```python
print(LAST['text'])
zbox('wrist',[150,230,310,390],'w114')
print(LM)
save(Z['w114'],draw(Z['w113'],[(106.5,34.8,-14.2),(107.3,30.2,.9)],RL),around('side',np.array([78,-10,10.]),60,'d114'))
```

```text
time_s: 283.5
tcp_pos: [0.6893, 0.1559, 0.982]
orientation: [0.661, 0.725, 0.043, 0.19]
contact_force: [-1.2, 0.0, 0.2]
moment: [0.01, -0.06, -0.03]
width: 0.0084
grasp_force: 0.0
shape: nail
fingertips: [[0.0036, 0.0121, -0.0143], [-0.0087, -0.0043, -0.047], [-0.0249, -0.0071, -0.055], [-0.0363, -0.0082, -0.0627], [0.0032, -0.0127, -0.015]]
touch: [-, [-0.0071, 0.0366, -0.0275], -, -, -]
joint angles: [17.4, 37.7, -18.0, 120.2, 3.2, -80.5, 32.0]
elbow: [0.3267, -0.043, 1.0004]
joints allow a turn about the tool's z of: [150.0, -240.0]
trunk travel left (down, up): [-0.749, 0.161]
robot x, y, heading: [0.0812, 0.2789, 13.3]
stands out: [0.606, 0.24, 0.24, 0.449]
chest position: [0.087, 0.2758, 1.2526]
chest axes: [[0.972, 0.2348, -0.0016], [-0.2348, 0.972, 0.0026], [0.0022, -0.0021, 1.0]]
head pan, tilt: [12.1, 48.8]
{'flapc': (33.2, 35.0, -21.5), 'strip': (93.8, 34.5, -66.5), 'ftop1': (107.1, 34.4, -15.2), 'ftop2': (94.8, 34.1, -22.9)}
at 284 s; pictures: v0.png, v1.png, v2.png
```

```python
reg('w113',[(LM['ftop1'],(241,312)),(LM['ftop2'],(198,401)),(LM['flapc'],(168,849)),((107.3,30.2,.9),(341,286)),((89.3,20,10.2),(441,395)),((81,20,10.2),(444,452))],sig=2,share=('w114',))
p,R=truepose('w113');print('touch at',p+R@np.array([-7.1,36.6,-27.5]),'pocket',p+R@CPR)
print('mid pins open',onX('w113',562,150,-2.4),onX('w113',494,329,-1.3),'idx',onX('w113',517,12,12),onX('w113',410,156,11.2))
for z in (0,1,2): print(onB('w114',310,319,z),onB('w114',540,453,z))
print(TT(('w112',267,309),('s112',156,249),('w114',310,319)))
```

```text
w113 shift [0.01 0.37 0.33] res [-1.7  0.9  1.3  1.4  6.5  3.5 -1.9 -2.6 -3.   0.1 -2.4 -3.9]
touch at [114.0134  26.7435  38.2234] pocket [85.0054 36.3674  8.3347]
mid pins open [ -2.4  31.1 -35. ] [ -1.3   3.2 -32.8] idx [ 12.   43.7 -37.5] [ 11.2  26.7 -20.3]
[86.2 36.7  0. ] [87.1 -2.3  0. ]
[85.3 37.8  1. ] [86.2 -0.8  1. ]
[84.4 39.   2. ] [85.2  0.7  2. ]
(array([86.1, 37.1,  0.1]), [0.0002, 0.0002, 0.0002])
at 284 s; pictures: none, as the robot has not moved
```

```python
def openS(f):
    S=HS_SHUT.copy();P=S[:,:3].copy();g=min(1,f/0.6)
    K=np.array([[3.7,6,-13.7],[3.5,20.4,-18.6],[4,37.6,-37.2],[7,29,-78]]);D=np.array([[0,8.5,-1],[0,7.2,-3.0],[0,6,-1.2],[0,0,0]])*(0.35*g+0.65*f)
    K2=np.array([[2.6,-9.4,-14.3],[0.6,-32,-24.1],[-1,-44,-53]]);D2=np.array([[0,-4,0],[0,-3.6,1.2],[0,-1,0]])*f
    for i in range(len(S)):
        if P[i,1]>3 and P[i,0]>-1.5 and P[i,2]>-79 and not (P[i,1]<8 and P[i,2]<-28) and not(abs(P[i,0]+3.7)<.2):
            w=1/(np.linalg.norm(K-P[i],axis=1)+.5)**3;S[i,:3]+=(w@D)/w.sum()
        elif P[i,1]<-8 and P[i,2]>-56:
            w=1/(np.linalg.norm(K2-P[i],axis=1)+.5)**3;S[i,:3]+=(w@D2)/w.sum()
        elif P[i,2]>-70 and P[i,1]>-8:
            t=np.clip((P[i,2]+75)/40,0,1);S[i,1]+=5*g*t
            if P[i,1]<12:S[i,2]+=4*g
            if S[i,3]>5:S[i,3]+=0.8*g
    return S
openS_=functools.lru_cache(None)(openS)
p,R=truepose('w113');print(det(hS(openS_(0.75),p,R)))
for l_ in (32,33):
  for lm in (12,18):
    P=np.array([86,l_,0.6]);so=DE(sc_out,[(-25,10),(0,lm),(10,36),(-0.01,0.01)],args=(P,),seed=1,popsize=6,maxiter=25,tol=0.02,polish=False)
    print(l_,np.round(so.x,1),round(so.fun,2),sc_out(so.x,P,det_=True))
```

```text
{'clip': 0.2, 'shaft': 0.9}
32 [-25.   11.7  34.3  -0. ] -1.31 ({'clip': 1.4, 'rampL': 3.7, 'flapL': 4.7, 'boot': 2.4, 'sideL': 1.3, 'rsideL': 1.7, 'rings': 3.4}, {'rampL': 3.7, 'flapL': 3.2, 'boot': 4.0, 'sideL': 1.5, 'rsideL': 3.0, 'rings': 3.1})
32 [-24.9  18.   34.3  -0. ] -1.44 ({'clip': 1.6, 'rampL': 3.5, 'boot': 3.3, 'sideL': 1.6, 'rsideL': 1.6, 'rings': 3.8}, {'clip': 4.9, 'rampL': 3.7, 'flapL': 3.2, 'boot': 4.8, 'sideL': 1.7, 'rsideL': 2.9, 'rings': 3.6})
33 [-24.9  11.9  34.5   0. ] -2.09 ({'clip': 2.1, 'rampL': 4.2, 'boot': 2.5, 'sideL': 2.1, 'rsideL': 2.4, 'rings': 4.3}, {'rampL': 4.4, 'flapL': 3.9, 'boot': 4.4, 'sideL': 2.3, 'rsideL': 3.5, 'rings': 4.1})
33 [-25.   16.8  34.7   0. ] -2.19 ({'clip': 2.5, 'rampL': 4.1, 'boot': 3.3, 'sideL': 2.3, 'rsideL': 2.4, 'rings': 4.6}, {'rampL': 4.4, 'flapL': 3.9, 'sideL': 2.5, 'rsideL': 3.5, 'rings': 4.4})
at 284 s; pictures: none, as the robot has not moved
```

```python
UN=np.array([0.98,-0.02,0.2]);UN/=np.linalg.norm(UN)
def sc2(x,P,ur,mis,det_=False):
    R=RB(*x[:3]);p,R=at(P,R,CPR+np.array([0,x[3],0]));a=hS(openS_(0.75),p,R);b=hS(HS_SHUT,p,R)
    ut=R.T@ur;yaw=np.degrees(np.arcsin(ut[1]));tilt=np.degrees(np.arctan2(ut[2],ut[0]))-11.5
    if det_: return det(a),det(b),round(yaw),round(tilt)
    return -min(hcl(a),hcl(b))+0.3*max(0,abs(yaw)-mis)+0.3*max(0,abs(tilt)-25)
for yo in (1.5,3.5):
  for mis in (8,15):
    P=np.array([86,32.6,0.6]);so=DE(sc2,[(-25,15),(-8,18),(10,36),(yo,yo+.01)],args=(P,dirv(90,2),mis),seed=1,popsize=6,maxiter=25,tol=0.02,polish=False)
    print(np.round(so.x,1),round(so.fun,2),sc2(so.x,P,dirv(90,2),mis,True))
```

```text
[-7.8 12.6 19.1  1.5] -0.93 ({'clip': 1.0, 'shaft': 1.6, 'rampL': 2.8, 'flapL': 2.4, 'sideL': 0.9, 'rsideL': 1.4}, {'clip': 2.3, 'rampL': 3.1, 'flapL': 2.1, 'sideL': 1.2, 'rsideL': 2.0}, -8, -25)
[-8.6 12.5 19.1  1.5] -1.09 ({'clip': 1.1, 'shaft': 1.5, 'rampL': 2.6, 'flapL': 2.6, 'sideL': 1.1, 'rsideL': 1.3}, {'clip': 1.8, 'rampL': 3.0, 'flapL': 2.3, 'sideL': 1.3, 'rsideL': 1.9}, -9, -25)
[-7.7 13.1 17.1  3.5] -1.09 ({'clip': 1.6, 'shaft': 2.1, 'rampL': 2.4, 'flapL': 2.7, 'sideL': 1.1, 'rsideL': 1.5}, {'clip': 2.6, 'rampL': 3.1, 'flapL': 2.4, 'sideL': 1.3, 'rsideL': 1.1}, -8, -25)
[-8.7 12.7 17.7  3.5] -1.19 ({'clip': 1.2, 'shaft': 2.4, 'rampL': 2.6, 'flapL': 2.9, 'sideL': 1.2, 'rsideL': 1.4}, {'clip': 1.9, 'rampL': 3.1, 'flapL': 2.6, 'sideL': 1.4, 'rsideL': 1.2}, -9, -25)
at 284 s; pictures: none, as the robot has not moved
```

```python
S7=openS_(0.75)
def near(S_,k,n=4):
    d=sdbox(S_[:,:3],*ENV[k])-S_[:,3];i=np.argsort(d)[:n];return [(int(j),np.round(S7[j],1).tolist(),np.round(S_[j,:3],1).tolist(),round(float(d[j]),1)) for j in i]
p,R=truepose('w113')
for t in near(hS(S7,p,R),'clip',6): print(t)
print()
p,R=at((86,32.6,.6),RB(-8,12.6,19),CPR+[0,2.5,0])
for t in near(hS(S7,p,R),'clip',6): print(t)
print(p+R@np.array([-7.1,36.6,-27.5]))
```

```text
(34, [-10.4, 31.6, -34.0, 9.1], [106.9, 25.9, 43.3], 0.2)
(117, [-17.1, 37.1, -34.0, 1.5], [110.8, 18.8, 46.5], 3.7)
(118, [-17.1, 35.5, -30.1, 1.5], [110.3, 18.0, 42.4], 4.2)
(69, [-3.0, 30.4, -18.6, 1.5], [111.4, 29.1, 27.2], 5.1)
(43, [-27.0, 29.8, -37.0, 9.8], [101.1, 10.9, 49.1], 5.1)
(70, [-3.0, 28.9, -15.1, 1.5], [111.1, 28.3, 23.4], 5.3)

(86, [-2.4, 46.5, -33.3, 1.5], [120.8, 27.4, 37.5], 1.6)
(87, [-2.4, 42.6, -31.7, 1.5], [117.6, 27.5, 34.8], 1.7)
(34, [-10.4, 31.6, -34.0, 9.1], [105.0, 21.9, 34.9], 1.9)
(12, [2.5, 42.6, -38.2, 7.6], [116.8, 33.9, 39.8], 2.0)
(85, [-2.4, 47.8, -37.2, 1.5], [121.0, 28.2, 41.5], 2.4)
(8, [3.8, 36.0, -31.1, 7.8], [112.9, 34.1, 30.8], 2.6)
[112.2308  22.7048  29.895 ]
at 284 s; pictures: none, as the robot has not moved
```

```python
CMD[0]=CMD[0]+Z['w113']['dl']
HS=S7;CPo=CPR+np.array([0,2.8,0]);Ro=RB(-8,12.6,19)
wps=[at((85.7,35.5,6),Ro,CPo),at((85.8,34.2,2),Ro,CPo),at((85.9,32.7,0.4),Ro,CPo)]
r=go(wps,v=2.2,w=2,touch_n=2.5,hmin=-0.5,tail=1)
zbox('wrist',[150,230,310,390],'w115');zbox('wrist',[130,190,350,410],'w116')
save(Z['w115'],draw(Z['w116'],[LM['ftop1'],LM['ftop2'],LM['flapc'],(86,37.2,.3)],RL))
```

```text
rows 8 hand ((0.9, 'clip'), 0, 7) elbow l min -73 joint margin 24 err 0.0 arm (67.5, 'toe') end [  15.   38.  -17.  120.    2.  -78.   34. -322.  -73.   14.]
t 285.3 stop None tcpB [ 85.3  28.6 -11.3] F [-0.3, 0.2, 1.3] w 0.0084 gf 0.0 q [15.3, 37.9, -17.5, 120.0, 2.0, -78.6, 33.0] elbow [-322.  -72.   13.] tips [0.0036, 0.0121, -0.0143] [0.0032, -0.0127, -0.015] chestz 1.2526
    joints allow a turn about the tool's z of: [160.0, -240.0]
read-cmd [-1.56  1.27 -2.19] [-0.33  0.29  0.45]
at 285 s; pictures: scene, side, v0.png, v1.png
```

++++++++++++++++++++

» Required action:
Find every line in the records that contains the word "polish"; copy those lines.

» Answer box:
    P=np.array([86,l_,0.6]);so=DE(sc_out,[(-25,10),(0,lm),(10,36),(-0.01,0.01)],args=(P,),seed=1,popsize=6,maxiter=25,tol=0.02,polish=False)
    P=np.array([86,32.6,0.6]);so=DE(sc2,[(-25,15),(-8,18),(10,36),(yo,yo+.01)],args=(P,dirv(90,2),mis),seed=1,popsize=6,maxiter=25,tol=0.02,polish=False)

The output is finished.